Quotes

Quotes about Power


When thus the heart is in a vein
Of tender thought, the simplest strain
Can touch it with peculiar power.

Thomas Moore

A power has risen up in the government greater than the people themselves, consisting of many and various and powerful interests, combined into one mass, and held together by the cohesive power of the vast surplus in the banks.

John Caldwell Calhoun

Knowledge, in truth, is the great sun in the firmament. Life and power are scattered with all its beams.

Daniel Webster

On this question of principle, while actual suffering was yet afar off, they [the Colonies] raised their flag against a power to which, for purposes of foreign conquest and subjugation, Rome in the height of her glory is not to be compared,--a power which has dotted over the surface of the whole globe with her possessions and military posts, whose morning drum-beat, following the sun, and keeping company with the hours, circles the earth with one continuous and unbroken strain of the martial airs of England.

Daniel Webster

There is nothing so powerful as truth,--and often nothing so strange.

Daniel Webster

Dim with the mist of years, gray flits the shade of power.

George Gordon Noel Byron, Lord Byron

The power of thought,--the magic of the mind!

George Gordon Noel Byron, Lord Byron

And if we do but watch the hour,
There never yet was human power
Which could evade, if unforgiven,
The patient search and vigil long
Of him who treasures up a wrong.

George Gordon Noel Byron, Lord Byron

That all-softening, overpowering knell,
The tocsin of the soul,--the dinner bell.

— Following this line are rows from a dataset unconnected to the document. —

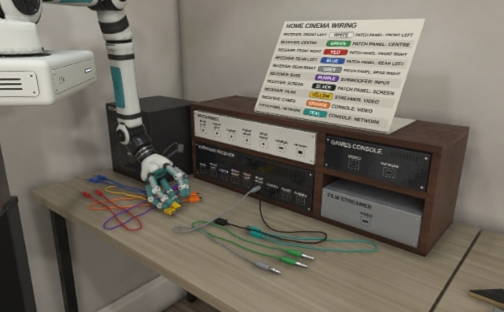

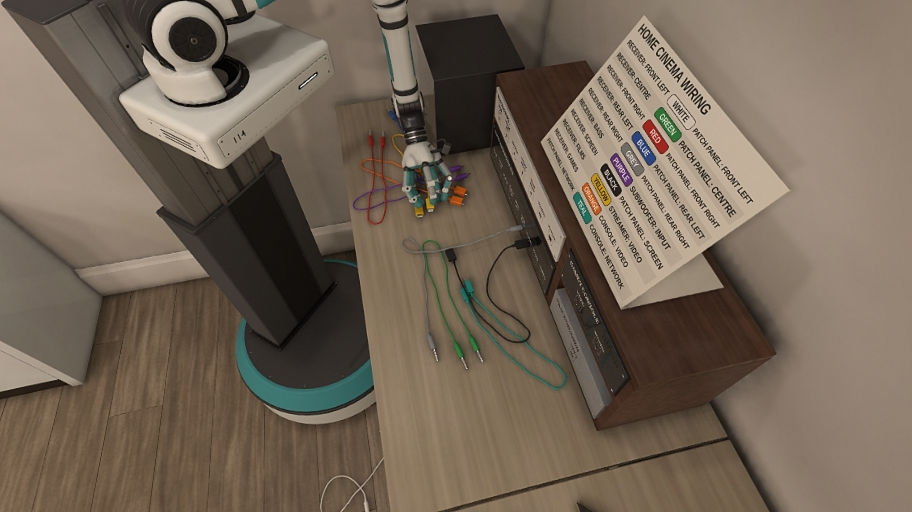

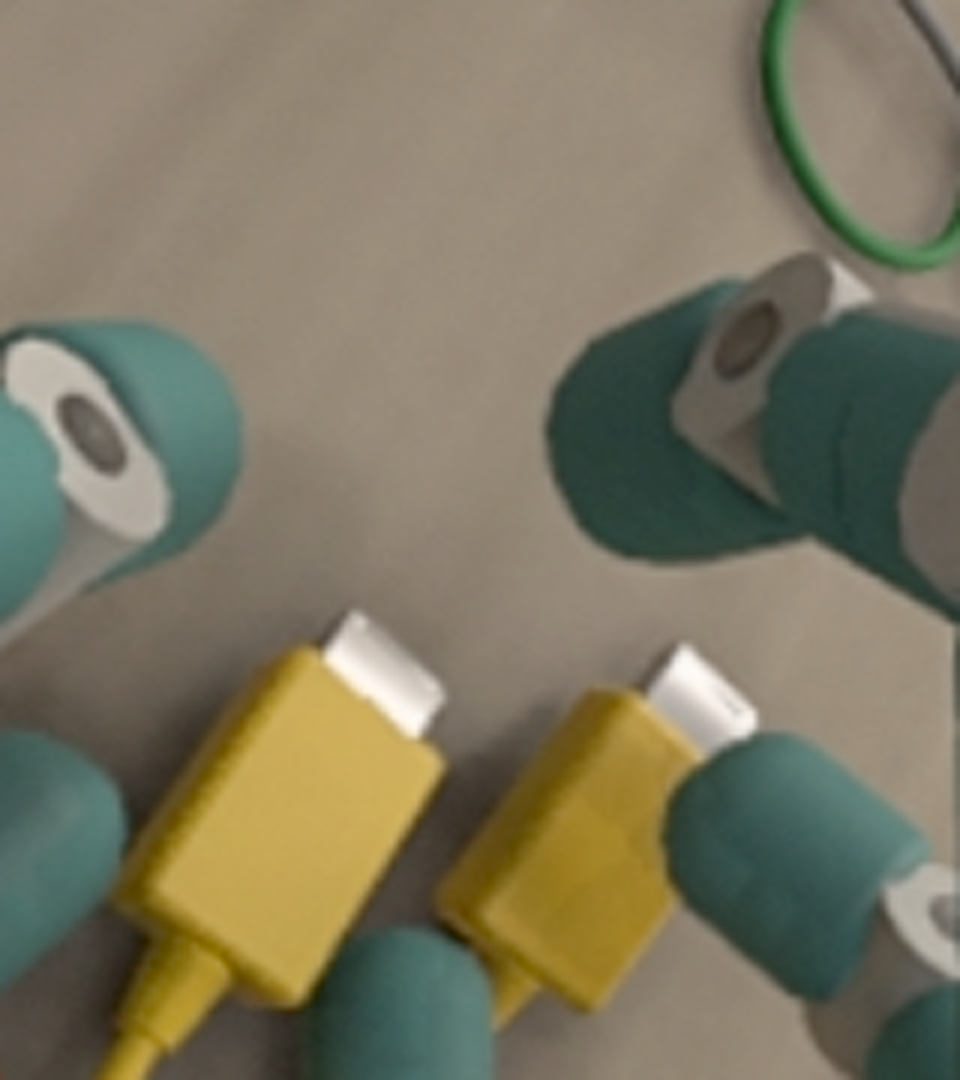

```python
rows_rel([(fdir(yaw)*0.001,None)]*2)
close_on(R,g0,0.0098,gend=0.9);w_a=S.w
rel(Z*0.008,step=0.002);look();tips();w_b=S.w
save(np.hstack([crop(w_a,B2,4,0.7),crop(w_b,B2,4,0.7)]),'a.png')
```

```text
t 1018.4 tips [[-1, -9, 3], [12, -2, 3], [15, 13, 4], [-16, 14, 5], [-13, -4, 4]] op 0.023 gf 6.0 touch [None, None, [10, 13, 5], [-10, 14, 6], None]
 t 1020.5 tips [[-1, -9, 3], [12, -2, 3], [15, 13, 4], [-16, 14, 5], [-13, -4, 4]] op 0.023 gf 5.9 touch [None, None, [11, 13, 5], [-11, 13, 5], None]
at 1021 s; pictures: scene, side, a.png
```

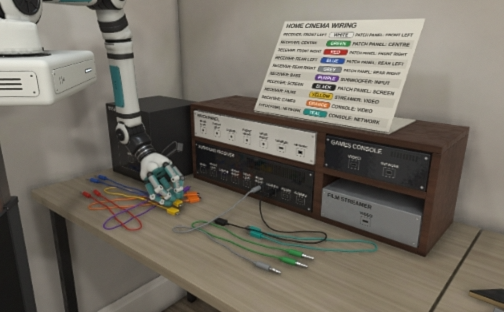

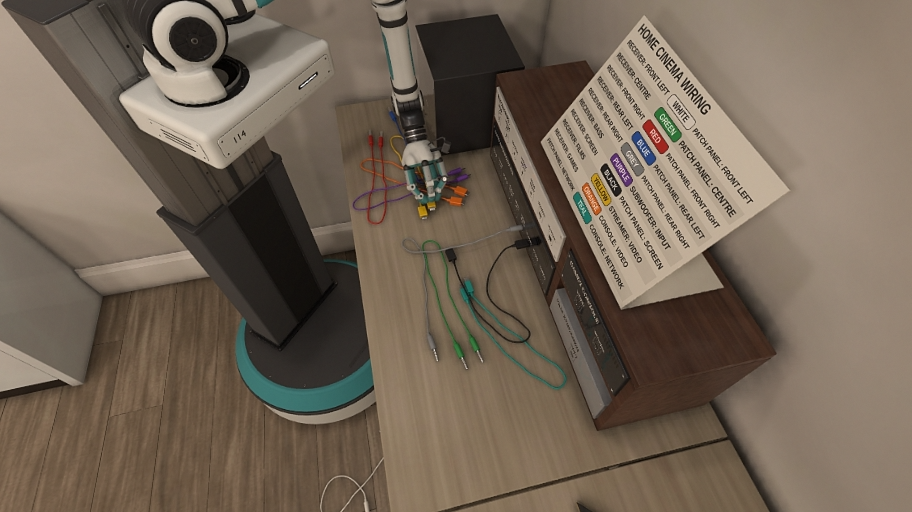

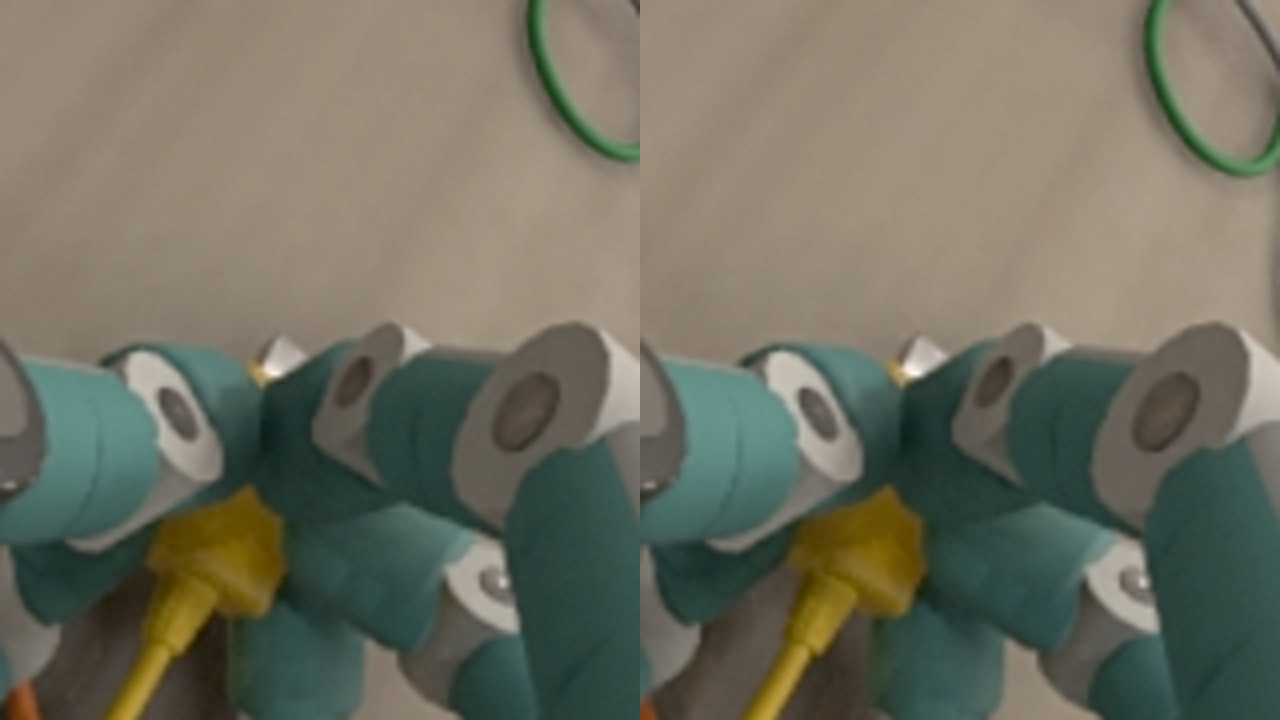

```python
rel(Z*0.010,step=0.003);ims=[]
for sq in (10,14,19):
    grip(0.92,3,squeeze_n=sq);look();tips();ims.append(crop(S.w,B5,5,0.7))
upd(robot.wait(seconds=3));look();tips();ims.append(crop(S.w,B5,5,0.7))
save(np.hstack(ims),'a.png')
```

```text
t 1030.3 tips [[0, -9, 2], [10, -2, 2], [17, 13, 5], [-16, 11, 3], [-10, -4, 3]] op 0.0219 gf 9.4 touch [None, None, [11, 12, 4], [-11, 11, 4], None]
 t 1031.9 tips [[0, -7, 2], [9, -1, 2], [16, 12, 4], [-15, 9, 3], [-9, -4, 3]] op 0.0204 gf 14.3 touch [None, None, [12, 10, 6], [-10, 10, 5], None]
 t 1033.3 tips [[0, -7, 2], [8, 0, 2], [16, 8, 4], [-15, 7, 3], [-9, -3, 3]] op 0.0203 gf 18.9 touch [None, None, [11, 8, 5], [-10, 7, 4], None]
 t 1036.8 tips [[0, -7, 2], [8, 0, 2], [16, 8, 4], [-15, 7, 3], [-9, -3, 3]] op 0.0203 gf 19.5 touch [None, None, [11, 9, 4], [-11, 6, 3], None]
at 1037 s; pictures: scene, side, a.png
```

George Gordon Noel Byron, Lord Byron

Oh for a forty-parson power!

George Gordon Noel Byron, Lord Byron

The awful shadow of some unseen Power
Floats, tho' unseen, amongst us.

Percy Bysshe Shelley

Power, like a desolating pestilence,
Pollutes whate'er it touches; and obedience,
Bane of all genius, virtue, freedom, truth,
Makes slaves of men, and of the human frame
A mechanized automaton.

Percy Bysshe Shelley

You shall not pile, with servile toil,
Your monuments upon my breast,
Nor yet within the common soil
Lay down the wreck of power to rest,
Where man can boast that he has trod
On him that was "the scourge of God."

Edward Everett

How does the poet speak to men with power, but by being still more a man than they?

Thomas Carlyle

Those that have wealth must be watchful and wary,
Power, alas! naught but misery brings!

Thomas Haynes Bayly

The English Bible,--a book which if everything else in our language should perish, would alone suffice to show the whole extent of its beauty and power.

Thomas Babington, Lord Macaulay

He that lacks time to mourn, lacks time to mend.
Eternity mourns that. 'T is an ill cure
For life's worst ills, to have no time to feel them.
Where sorrow's held intrusive and turned out,
There wisdom will not enter, nor true power,
Nor aught that dignifies humanity.

Sir Henry Taylor

There is in stillness oft a magic power
To calm the breast when struggling passions lower,
Touched by its influence, in the soul arise
Diviner feelings, kindred with the skies.

John Henry Newman

Genius hath electric power
Which earth can never tame,
Bright suns may scorch and dark clouds lower,
Its flash is still the same.

Lydia Maria Child

Everything in Nature contains all the powers of Nature. Everything is made of one hidden stuff.

Ralph Waldo Emerson

The alleged power to charm down insanity, or ferocity in beasts, is a power behind the eye.

Ralph Waldo Emerson

Ye rigid Plowmen! Bear in mind
Your labor is for future hours.
Advance! spare not! nor look behind!
Plow deep and straight with all your powers!

Richard Henry Horne

I repeat ... that all power is a trust; that we are accountable for its exercise; that from the people and for the people all springs, and all must exist.

Benjamin, Earl of Beaconsfield Disraeli

Nature is more powerful than education; time will develop everything.

Benjamin, Earl of Beaconsfield Disraeli

You can not possibly have a broader basis for any government than that which includes all the people, with all their rights in their hands, and with an equal power to maintain their rights.